Sequence structure, protein physicochemical properties, chromosomal localization, and collinearity analysis of RRM1 gene family members
The conserved motif types in RRM1s protein sequences were analyzed using MEME (http://alternate.meme-suite.org/tools/meme) software [61]. The prediction and analysis of the protein amino acid length, theoretical isoelectric point, relative molecular mass, and other indicators of RRM1 gene family members was completed using ProtParam of the online software ExPASy (https://web.expasy.org/protparam/) [62]. Subcellular localization analysis was conducted using the Plant module of the online software WOLF PSORT (https://wolfpsort.hgc.jp/) [63]. The structures of exons and introns of RRM1 gene family members were analyzed via Gene Structure Display Server software (GSDS2.0, http://gsds.cbi.pku.edu.cn) [64]. Based on the location information of the RRM1 gene on chromosomes, the chromosome location map of the RRM1 gene was drawn using MapChart software [65]. The repetitive events and collinear relationship among RRM1 genes in Brassica rapa were analyzed using MCScanX and plotted using Tbtools software [66, 67]. There are two types of genes in a collinearity relationship: tandem duplication and segmental duplication. When the alignment rate and similarity of the two genes were greater than 70%, and their position spacing on the chromosome was less than 100Â kb, the two genes were considered to be originated from tandem duplication [68, 69].

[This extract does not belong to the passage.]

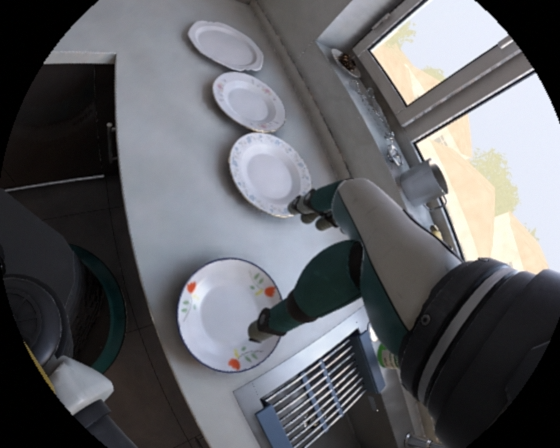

Analysis of the expression pattern of RRM1 gene family members
The total RNA of rape ‘Longyou 7’ and ‘Longyou 99’ growth cones and leaves were extracted using Trizol Regent (DP419, Tiangen Biology Co., Ltd., Beijing, China) kit according to the manufacturer’s instructions, and its purity was tested via 1% agarose gel electrophoresis. The first strand of cDNA was synthesized via reverse transcription according to the instructions of the PrimeScript® RT kit (RR036A, TaKaRa, Dalian, China). The quality and concentration were detected via an ultra-trace ultraviolet–visible spectrophotometer (Danol, Spanish Fort, AL, USA). The samples were stored in a refrigerator at -80 °C.

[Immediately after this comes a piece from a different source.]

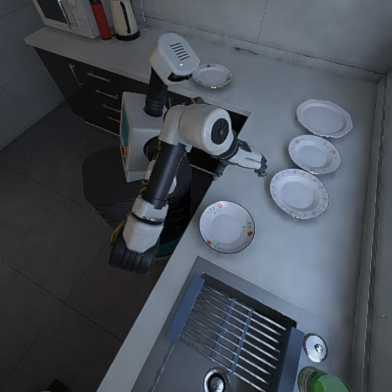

In total, 10 candidate genes with different expressions in the transcriptional group were selected, and specific primers were designed (Table S6). Real-time fluorescence quantitative PCR was performed under low-temperature and salt stresses. We used SYBR Premix Ex Taq TM II (RR820A, TaKaRa, Beijing, China) for real-time fluorescence quantitative PCR (qRT-PCR) analysis on LightCycler 96 (Roche, Mannheim, Germany). The reaction system and procedure were performed according to the manufacturer’s instructions. The actin gene of Brassica rapa was used as the internal control to standardize the expression of the cDNA template. The relative expression of each gene was calculated via the comparison 2−ΔΔCT method. The RNA-seq library (SRP179662) under cold stress was selected for gene expression analysis, control plants were then grown in a growth chamber under normal conditions (22 ◦C with 16/8 h light/dark cycle), For cold treatments, plants were transferred to a 4 ◦C growth chamber (Yuejin, Shanghai, China). The growth points of plants subjected to 22 ◦C (as control) and 4 ◦C for 3 h, 24 h (as treatments) were collected and frozen in liquid nitrogen and stored at −80 ℃, then used for RNA-seq. Each sample were pooled from three plants and three biological replicates were included [2, 3].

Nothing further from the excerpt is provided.